Recipe makes 6 servings

Ingredients

  • 1 tbsp olive oil

  • 1 yellow onion, cut into large pieces

  • 3 garlic cloves, sliced

  • 1 butternut squash, peeled & cubed (about 2.5 cups) - save the seeds

  • 1 large sweet potato, peeled & cubed

  • 1 fuji apple, halved then quartered

  • 2 large carrots, sliced into 1” pieces

  • 3 cups chicken broth, low sodium

  • ½ tsp salt

  • ¼ tsp black pepper

  • 1 cup coconut milk (light or regular) - plus some extra for topping

  • Olive oil

  • Cinnamon

  • 6 pieces bacon, cooked & diced

  • Parsley, dried or fresh

Directions

  1. Set Instant Pot to sauté mode and add the ghee. Once melted, add the yellow onion and garlic cloves. Sauté for about 5 minutes until soft.
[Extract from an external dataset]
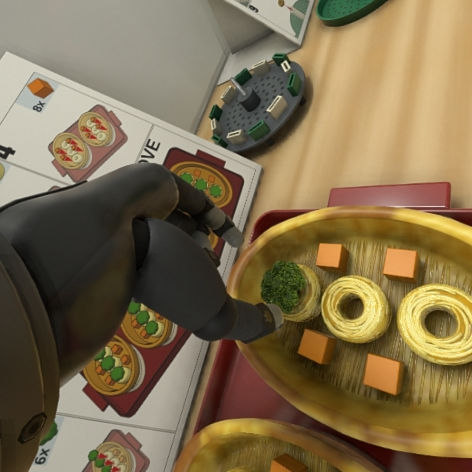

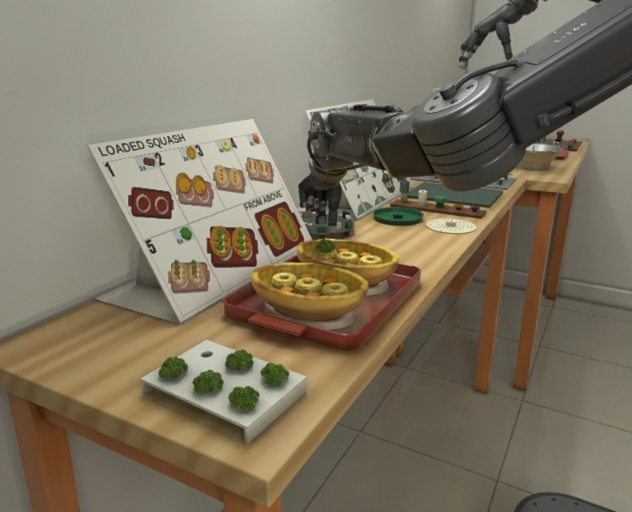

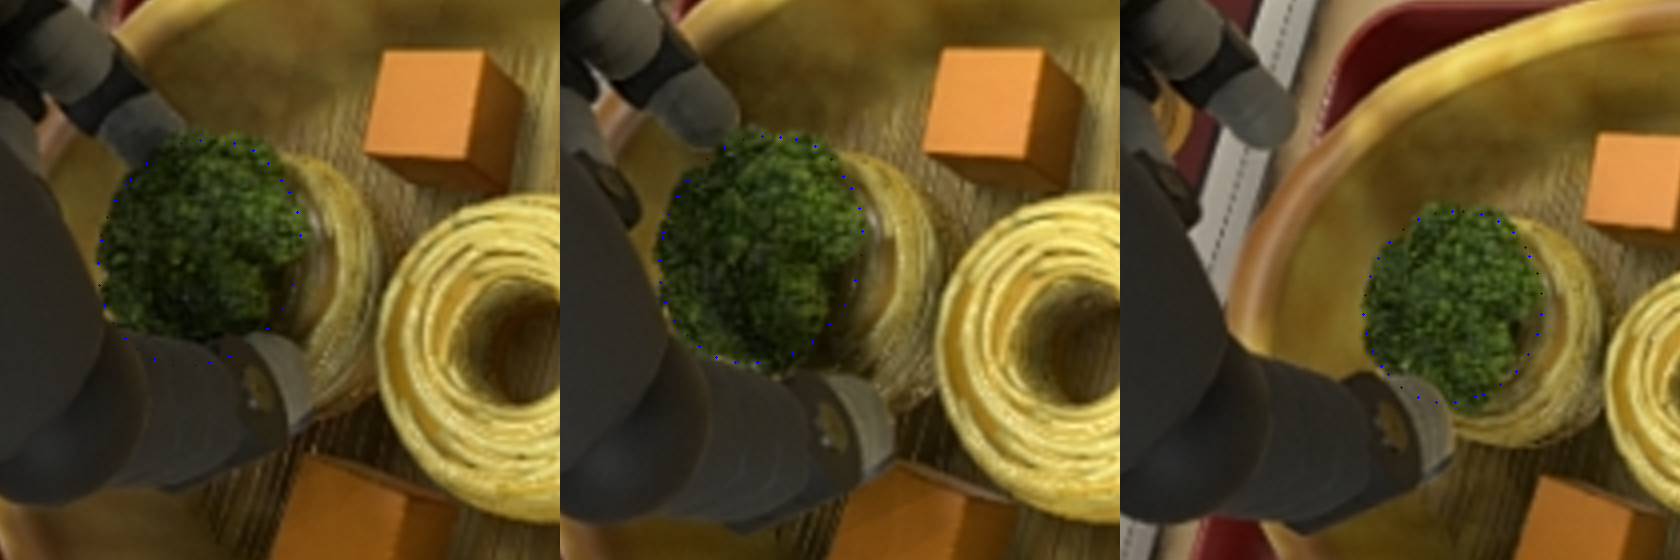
  2. Turn off the heat and add the butternut squash, sweet potato, apple, carrots, chicken broth, salt, and pepper. Mix around then close the lid, set it to “sealing” on high pressure for 25 minutes.
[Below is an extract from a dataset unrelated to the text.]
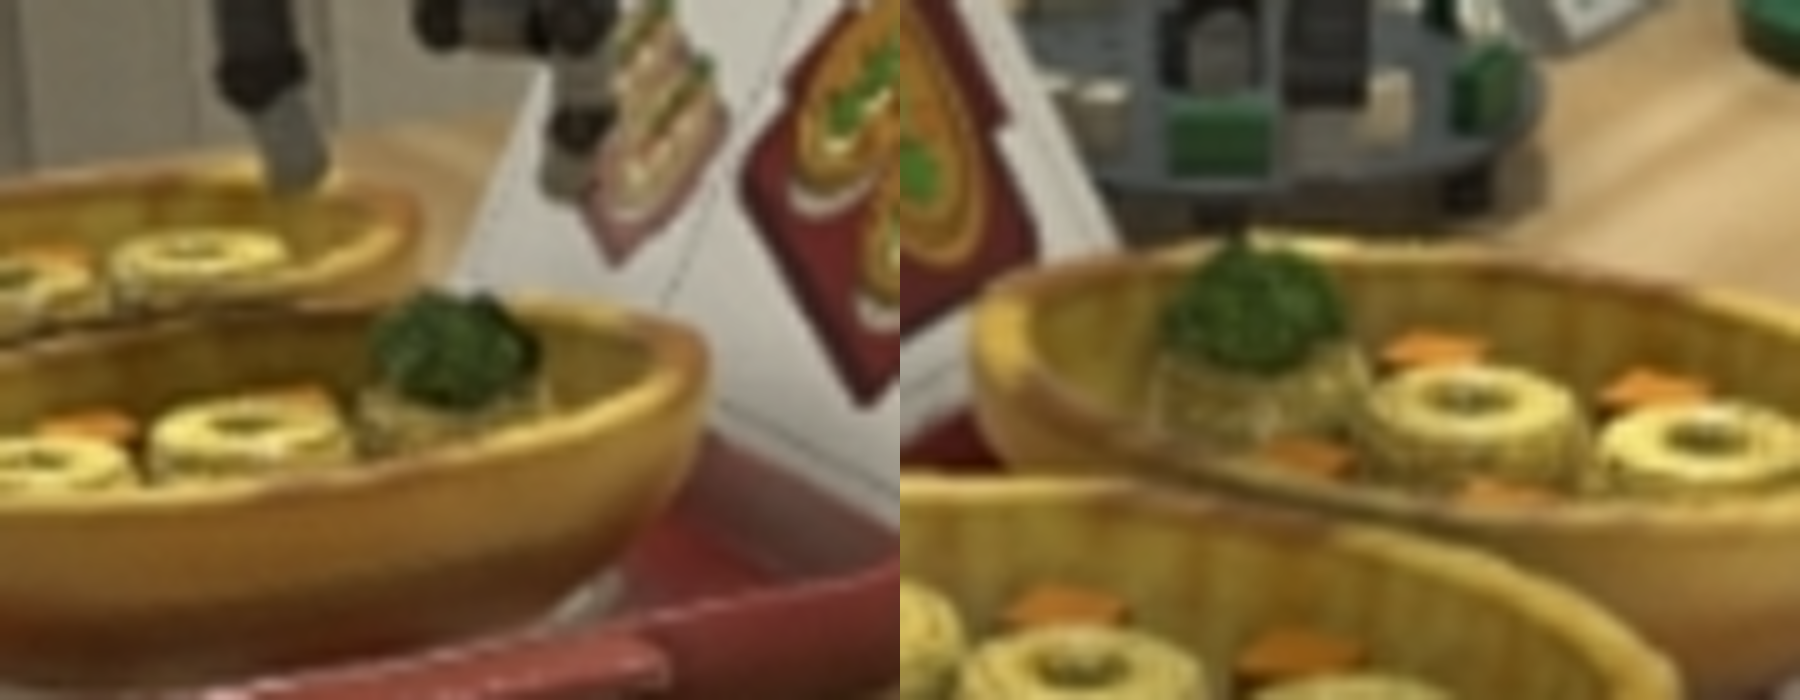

  3. Toss the butternut squash seeds in ½ tbsp olive oil, a little salt, and cinnamon. Spread them on a parchment paper-lined baking sheet and roast at 400F for 10-15 minutes.

  4. Once time is up, carefully switch the lid to “venting” and let the pressure release.
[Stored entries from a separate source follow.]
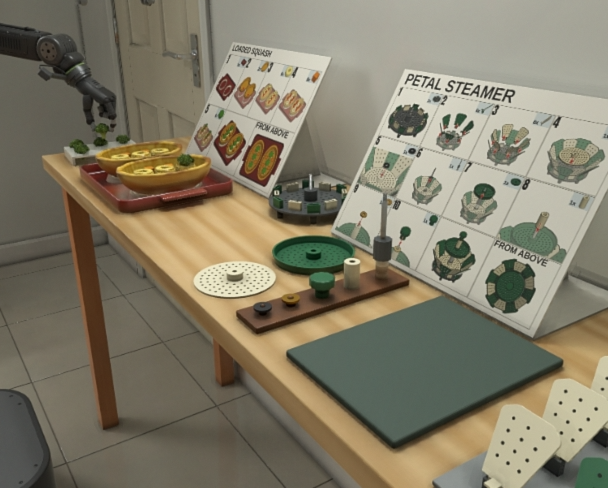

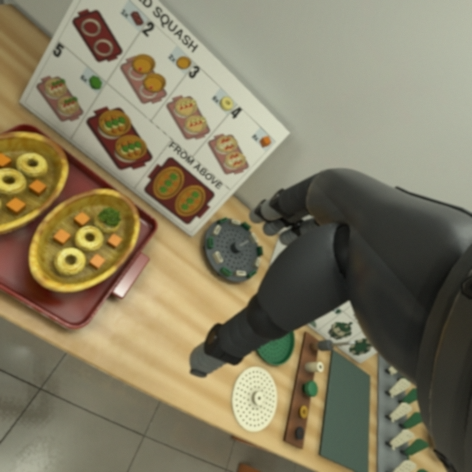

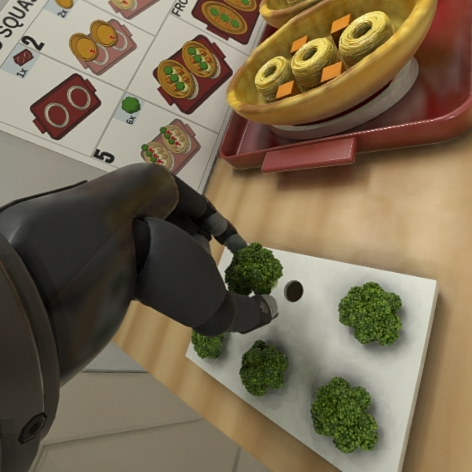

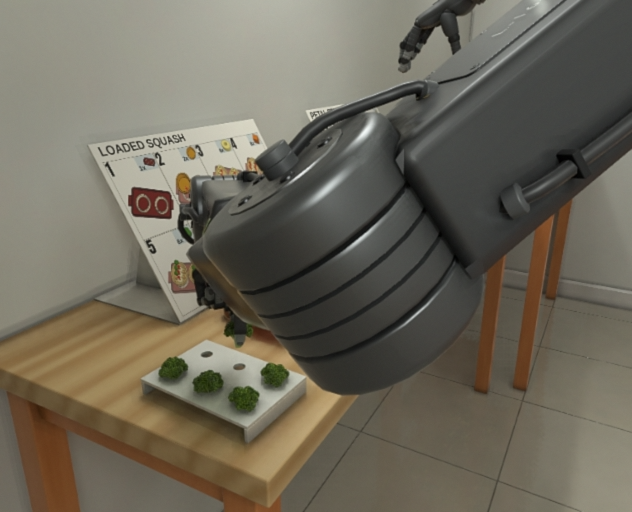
  5. Open the lid and use an immersion blender to blend the vegetables until smooth… It’s less convenient, but you can also work in batches in a stand-up blender if you don’t have an immersion blender. Just be careful with hot soup in a plastic blender - let it cool a bit first.

  6. Once the soup is blended and smooth, stir in the cup of coconut milk. Taste and add more salt or pepper if desired.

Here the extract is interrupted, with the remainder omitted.